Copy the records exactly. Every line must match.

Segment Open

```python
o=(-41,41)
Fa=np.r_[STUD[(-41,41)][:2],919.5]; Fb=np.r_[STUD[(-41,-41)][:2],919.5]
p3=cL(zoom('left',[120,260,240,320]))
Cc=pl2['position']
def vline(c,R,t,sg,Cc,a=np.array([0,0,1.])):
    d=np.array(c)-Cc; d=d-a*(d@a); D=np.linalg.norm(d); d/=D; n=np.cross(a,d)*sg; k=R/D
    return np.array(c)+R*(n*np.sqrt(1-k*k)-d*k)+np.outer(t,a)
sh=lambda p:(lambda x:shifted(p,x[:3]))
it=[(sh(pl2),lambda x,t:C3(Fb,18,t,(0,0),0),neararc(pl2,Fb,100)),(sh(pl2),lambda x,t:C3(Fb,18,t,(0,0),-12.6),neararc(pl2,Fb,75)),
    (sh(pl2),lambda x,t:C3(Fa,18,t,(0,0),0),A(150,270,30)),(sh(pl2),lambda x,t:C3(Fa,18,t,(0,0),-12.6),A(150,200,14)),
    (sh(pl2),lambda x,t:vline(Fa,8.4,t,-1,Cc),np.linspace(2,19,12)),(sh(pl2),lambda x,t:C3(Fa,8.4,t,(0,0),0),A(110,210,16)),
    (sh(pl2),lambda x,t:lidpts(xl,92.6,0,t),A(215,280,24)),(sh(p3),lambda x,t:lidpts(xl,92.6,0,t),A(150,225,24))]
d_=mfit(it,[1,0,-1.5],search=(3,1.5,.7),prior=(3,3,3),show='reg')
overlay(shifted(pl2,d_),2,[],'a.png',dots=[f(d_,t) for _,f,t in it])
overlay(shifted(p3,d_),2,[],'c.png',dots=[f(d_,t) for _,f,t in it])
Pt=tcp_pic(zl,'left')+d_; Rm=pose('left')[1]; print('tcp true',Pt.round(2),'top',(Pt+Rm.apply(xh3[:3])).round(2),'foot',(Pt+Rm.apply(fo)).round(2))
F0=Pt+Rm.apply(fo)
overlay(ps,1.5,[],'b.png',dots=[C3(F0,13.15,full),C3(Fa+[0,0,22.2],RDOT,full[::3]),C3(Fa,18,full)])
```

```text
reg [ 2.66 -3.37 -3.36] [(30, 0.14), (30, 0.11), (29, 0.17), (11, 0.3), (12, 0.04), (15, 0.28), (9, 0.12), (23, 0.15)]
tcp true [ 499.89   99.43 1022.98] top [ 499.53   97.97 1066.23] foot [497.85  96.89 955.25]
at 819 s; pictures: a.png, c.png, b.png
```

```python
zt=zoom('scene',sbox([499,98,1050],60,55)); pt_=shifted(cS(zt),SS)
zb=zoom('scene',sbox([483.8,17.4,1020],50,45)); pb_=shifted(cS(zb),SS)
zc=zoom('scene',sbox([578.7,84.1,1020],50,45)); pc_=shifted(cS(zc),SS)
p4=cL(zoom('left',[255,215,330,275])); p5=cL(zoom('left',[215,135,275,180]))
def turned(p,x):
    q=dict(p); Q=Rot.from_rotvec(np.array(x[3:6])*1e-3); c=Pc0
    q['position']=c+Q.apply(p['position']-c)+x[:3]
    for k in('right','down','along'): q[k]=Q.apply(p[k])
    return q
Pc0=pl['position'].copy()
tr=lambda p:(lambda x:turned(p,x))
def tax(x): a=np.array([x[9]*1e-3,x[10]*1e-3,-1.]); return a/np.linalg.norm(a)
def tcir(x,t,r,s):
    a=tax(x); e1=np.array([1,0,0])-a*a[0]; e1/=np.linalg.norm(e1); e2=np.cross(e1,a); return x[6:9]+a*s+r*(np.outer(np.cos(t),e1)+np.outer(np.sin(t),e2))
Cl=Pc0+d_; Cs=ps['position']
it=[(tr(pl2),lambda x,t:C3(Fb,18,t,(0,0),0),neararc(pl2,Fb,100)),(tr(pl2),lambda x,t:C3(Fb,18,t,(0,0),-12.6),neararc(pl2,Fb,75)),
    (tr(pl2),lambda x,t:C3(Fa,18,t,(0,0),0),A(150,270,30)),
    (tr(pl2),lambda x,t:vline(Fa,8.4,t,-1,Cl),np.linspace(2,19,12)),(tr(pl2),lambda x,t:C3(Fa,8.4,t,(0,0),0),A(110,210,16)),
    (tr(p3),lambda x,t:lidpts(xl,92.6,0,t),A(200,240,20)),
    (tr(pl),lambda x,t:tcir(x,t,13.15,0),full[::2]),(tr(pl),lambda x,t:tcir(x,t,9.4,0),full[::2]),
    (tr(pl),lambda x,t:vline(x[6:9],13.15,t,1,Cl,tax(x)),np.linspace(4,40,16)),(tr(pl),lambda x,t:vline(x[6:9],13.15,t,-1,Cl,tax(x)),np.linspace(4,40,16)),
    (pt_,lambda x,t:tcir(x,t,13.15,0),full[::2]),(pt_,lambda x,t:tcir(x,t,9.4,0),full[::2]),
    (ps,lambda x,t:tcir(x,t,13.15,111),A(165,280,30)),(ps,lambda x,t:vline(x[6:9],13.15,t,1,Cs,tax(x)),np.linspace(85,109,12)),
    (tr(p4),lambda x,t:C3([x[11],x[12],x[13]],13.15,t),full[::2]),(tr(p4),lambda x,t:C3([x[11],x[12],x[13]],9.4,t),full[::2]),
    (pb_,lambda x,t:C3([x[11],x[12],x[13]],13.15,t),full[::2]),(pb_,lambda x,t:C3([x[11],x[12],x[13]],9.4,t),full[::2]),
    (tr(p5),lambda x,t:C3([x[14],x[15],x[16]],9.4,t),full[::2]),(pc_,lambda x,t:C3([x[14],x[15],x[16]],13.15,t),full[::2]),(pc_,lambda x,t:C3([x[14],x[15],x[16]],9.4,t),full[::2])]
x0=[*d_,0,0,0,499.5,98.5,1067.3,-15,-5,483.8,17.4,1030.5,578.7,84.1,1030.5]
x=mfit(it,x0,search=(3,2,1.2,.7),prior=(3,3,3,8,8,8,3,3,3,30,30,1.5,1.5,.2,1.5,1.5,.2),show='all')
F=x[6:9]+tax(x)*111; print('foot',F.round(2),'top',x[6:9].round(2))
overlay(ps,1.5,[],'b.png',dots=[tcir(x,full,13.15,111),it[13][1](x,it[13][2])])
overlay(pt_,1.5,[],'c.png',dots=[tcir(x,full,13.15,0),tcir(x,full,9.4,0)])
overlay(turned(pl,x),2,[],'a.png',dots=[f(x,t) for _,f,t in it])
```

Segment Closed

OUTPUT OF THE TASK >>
```python
o=(-41,41)
Fa=np.r_[STUD[(-41,41)][:2],919.5]; Fb=np.r_[STUD[(-41,-41)][:2],919.5]
p3=cL(zoom('left',[120,260,240,320]))
Cc=pl2['position']
def vline(c,R,t,sg,Cc,a=np.array([0,0,1.])):
    d=np.array(c)-Cc; d=d-a*(d@a); D=np.linalg.norm(d); d/=D; n=np.cross(a,d)*sg; k=R/D
    return np.array(c)+R*(n*np.sqrt(1-k*k)-d*k)+np.outer(t,a)
sh=lambda p:(lambda x:shifted(p,x[:3]))
it=[(sh(pl2),lambda x,t:C3(Fb,18,t,(0,0),0),neararc(pl2,Fb,100)),(sh(pl2),lambda x,t:C3(Fb,18,t,(0,0),-12.6),neararc(pl2,Fb,75)),
    (sh(pl2),lambda x,t:C3(Fa,18,t,(0,0),0),A(150,270,30)),(sh(pl2),lambda x,t:C3(Fa,18,t,(0,0),-12.6),A(150,200,14)),
    (sh(pl2),lambda x,t:vline(Fa,8.4,t,-1,Cc),np.linspace(2,19,12)),(sh(pl2),lambda x,t:C3(Fa,8.4,t,(0,0),0),A(110,210,16)),
    (sh(pl2),lambda x,t:lidpts(xl,92.6,0,t),A(215,280,24)),(sh(p3),lambda x,t:lidpts(xl,92.6,0,t),A(150,225,24))]
d_=mfit(it,[1,0,-1.5],search=(3,1.5,.7),prior=(3,3,3),show='reg')
overlay(shifted(pl2,d_),2,[],'a.png',dots=[f(d_,t) for _,f,t in it])
overlay(shifted(p3,d_),2,[],'c.png',dots=[f(d_,t) for _,f,t in it])
Pt=tcp_pic(zl,'left')+d_; Rm=pose('left')[1]; print('tcp true',Pt.round(2),'top',(Pt+Rm.apply(xh3[:3])).round(2),'foot',(Pt+Rm.apply(fo)).round(2))
F0=Pt+Rm.apply(fo)
overlay(ps,1.5,[],'b.png',dots=[C3(F0,13.15,full),C3(Fa+[0,0,22.2],RDOT,full[::3]),C3(Fa,18,full)])
```

```text
reg [ 2.66 -3.37 -3.36] [(30, 0.14), (30, 0.11), (29, 0.17), (11, 0.3), (12, 0.04), (15, 0.28), (9, 0.12), (23, 0.15)]
tcp true [ 499.89   99.43 1022.98] top [ 499.53   97.97 1066.23] foot [497.85  96.89 955.25]
at 819 s; pictures: a.png, c.png, b.png
```

```python
zt=zoom('scene',sbox([499,98,1050],60,55)); pt_=shifted(cS(zt),SS)
zb=zoom('scene',sbox([483.8,17.4,1020],50,45)); pb_=shifted(cS(zb),SS)
zc=zoom('scene',sbox([578.7,84.1,1020],50,45)); pc_=shifted(cS(zc),SS)
p4=cL(zoom('left',[255,215,330,275])); p5=cL(zoom('left',[215,135,275,180]))
def turned(p,x):
    q=dict(p); Q=Rot.from_rotvec(np.array(x[3:6])*1e-3); c=Pc0
    q['position']=c+Q.apply(p['position']-c)+x[:3]
    for k in('right','down','along'): q[k]=Q.apply(p[k])
    return q
Pc0=pl['position'].copy()
tr=lambda p:(lambda x:turned(p,x))
def tax(x): a=np.array([x[9]*1e-3,x[10]*1e-3,-1.]); return a/np.linalg.norm(a)
def tcir(x,t,r,s):
    a=tax(x); e1=np.array([1,0,0])-a*a[0]; e1/=np.linalg.norm(e1); e2=np.cross(e1,a); return x[6:9]+a*s+r*(np.outer(np.cos(t),e1)+np.outer(np.sin(t),e2))
Cl=Pc0+d_; Cs=ps['position']
it=[(tr(pl2),lambda x,t:C3(Fb,18,t,(0,0),0),neararc(pl2,Fb,100)),(tr(pl2),lambda x,t:C3(Fb,18,t,(0,0),-12.6),neararc(pl2,Fb,75)),
    (tr(pl2),lambda x,t:C3(Fa,18,t,(0,0),0),A(150,270,30)),
    (tr(pl2),lambda x,t:vline(Fa,8.4,t,-1,Cl),np.linspace(2,19,12)),(tr(pl2),lambda x,t:C3(Fa,8.4,t,(0,0),0),A(110,210,16)),
    (tr(p3),lambda x,t:lidpts(xl,92.6,0,t),A(200,240,20)),
    (tr(pl),lambda x,t:tcir(x,t,13.15,0),full[::2]),(tr(pl),lambda x,t:tcir(x,t,9.4,0),full[::2]),
    (tr(pl),lambda x,t:vline(x[6:9],13.15,t,1,Cl,tax(x)),np.linspace(4,40,16)),(tr(pl),lambda x,t:vline(x[6:9],13.15,t,-1,Cl,tax(x)),np.linspace(4,40,16)),
    (pt_,lambda x,t:tcir(x,t,13.15,0),full[::2]),(pt_,lambda x,t:tcir(x,t,9.4,0),full[::2]),
    (ps,lambda x,t:tcir(x,t,13.15,111),A(165,280,30)),(ps,lambda x,t:vline(x[6:9],13.15,t,1,Cs,tax(x)),np.linspace(85,109,12)),
    (tr(p4),lambda x,t:C3([x[11],x[12],x[13]],13.15,t),full[::2]),(tr(p4),lambda x,t:C3([x[11],x[12],x[13]],9.4,t),full[::2]),
    (pb_,lambda x,t:C3([x[11],x[12],x[13]],13.15,t),full[::2]),(pb_,lambda x,t:C3([x[11],x[12],x[13]],9.4,t),full[::2]),
    (tr(p5),lambda x,t:C3([x[14],x[15],x[16]],9.4,t),full[::2]),(pc_,lambda x,t:C3([x[14],x[15],x[16]],13.15,t),full[::2]),(pc_,lambda x,t:C3([x[14],x[15],x[16]],9.4,t),full[::2])]
x0=[*d_,0,0,0,499.5,98.5,1067.3,-15,-5,483.8,17.4,1030.5,578.7,84.1,1030.5]
x=mfit(it,x0,search=(3,2,1.2,.7),prior=(3,3,3,8,8,8,3,3,3,30,30,1.5,1.5,.2,1.5,1.5,.2),show='all')
F=x[6:9]+tax(x)*111; print('foot',F.round(2),'top',x[6:9].round(2))
overlay(ps,1.5,[],'b.png',dots=[tcir(x,full,13.15,111),it[13][1](x,it[13][2])])
overlay(pt_,1.5,[],'c.png',dots=[tcir(x,full,13.15,0),tcir(x,full,9.4,0)])
overlay(turned(pl,x),2,[],'a.png',dots=[f(x,t) for _,f,t in it])
```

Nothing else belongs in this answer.